Member of Parliament for Calgary Heritage
- Incumbent
- Assumed office July 24, 2023
- Preceded by: Bob Benzen

Personal details
- Born: 1979 or 1980 (age 46–47) Calgary, Alberta, Canada
- Party: Conservative
- Alma mater: University of Calgary

= Shuvaloy Majumdar =

Canadian politician

Shuvaloy "Shuv" Majumdar (শুভালয় মজুমদার; born 1979/1980) is a Canadian politician, foreign policy advisor, and former consultant. A member of the Conservative Party of Canada, Majumdar was elected to serve as Member of Parliament for Calgary Heritage in a 2023 by-election.

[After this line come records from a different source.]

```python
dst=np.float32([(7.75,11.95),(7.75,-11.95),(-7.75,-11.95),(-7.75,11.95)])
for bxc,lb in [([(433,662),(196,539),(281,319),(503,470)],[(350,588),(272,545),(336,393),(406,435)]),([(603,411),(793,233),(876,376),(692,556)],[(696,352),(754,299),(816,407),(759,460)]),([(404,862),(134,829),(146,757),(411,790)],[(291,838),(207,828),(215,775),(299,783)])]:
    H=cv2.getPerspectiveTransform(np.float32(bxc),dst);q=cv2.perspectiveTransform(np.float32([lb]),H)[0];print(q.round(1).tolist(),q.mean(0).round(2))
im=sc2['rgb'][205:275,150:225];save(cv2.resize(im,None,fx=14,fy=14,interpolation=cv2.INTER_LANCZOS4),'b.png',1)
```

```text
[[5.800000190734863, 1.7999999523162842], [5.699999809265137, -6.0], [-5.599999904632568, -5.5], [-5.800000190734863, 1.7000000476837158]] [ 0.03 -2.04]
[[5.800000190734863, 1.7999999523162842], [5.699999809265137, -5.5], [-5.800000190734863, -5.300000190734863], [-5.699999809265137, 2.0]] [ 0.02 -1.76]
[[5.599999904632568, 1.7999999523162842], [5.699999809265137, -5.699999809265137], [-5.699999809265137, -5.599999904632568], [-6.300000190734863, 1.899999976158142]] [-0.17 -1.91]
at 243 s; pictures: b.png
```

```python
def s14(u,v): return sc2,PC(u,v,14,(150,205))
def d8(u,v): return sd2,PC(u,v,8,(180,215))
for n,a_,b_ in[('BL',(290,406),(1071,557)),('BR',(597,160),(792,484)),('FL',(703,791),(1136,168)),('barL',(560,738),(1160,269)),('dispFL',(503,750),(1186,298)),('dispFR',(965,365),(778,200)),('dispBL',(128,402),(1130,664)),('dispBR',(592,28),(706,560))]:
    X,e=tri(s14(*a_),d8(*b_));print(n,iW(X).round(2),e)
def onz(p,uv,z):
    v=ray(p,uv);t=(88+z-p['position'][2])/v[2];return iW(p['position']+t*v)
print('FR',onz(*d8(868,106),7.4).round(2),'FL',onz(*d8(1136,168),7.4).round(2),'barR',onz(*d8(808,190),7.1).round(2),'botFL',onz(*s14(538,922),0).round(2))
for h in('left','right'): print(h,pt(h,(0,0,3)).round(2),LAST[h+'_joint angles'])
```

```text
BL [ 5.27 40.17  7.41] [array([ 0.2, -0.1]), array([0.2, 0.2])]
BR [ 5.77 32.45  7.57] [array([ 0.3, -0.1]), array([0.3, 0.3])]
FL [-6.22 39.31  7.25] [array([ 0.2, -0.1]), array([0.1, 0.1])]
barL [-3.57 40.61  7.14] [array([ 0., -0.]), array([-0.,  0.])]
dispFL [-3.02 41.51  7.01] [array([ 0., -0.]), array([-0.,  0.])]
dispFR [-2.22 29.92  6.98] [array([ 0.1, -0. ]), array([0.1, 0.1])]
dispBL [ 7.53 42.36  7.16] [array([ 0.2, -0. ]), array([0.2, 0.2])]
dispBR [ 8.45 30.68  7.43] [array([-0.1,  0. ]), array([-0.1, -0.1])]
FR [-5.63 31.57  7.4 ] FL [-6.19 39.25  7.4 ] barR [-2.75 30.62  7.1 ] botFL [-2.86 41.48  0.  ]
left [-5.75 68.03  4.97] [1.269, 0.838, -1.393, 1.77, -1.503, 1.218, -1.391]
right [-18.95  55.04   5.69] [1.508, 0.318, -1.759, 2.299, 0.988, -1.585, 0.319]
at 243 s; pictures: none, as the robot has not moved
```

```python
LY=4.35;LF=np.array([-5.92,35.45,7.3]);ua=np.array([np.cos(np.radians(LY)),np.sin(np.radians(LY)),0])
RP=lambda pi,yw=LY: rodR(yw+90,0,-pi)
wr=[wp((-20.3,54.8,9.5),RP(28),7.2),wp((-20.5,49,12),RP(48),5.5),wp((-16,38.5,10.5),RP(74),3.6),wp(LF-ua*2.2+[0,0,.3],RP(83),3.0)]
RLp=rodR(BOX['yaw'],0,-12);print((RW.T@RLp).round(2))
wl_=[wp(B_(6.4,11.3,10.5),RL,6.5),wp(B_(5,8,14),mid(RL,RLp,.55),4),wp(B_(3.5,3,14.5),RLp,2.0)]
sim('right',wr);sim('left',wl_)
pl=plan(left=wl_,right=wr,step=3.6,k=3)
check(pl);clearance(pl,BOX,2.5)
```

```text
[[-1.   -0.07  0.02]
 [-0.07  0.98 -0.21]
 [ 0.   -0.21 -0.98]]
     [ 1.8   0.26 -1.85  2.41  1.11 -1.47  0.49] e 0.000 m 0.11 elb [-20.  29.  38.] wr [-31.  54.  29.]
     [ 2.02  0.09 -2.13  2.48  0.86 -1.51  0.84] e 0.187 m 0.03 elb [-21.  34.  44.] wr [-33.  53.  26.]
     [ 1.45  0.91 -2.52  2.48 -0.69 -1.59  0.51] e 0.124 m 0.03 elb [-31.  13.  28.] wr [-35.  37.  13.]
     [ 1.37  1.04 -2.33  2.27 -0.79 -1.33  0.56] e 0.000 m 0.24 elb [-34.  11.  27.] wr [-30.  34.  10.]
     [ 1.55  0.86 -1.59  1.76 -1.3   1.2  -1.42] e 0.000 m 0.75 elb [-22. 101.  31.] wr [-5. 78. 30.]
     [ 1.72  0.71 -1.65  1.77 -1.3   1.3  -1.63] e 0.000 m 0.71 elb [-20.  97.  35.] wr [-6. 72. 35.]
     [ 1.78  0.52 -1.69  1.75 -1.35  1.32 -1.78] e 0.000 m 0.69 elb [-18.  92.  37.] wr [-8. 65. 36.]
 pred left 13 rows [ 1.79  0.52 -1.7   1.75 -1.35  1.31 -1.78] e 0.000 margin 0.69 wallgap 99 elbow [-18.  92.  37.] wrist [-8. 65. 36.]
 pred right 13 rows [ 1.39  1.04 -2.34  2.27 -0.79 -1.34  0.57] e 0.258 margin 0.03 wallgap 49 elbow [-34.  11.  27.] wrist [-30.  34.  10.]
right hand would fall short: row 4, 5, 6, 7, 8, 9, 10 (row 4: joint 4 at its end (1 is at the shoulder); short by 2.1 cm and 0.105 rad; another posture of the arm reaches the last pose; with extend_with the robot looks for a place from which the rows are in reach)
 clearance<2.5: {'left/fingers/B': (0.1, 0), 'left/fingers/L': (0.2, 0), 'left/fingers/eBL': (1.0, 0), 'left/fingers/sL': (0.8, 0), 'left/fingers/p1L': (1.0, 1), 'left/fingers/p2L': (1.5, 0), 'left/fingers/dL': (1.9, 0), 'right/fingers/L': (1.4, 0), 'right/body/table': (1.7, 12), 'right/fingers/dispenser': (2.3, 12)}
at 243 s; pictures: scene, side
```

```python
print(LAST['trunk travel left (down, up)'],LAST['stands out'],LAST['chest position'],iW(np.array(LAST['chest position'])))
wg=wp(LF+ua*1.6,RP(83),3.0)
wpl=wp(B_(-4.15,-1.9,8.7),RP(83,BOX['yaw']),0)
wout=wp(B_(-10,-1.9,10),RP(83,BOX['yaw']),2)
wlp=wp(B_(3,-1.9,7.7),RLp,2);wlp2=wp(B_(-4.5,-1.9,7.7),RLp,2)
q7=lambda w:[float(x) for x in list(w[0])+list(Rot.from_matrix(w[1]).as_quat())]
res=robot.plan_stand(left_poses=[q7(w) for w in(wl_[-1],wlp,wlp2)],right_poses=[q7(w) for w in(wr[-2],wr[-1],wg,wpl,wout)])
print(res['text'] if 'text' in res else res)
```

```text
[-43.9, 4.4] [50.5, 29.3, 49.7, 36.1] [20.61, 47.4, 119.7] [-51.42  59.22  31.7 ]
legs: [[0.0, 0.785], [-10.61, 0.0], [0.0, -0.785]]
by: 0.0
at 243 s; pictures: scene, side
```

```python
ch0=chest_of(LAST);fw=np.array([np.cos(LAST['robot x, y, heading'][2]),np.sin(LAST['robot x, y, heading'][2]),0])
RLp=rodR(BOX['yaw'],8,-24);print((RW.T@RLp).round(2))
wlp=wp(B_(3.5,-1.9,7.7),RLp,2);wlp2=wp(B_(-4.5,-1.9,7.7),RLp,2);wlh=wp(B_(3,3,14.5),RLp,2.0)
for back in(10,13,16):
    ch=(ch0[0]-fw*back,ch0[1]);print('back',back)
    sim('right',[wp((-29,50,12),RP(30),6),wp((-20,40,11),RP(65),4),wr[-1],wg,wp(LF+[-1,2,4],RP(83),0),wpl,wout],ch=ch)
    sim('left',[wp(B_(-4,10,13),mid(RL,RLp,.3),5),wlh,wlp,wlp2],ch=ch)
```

== Early life and education ==
Shuvaloy Majumdar was born in Calgary, Alberta to Indian immigrant parents of Bengali Hindu origin. He attended the University of Calgary. While a student at the University of Calgary, he became friends with current Conservative Leader Pierre Poilievre. They reportedly met within the university's Reform Party campus club.

== Career ==
Majumdar was a ministerial staffer for international trade minister Bev Oda. He also served as policy director to Canadian foreign minister John Baird and worked alongside Jason Kenney when he was defence minister.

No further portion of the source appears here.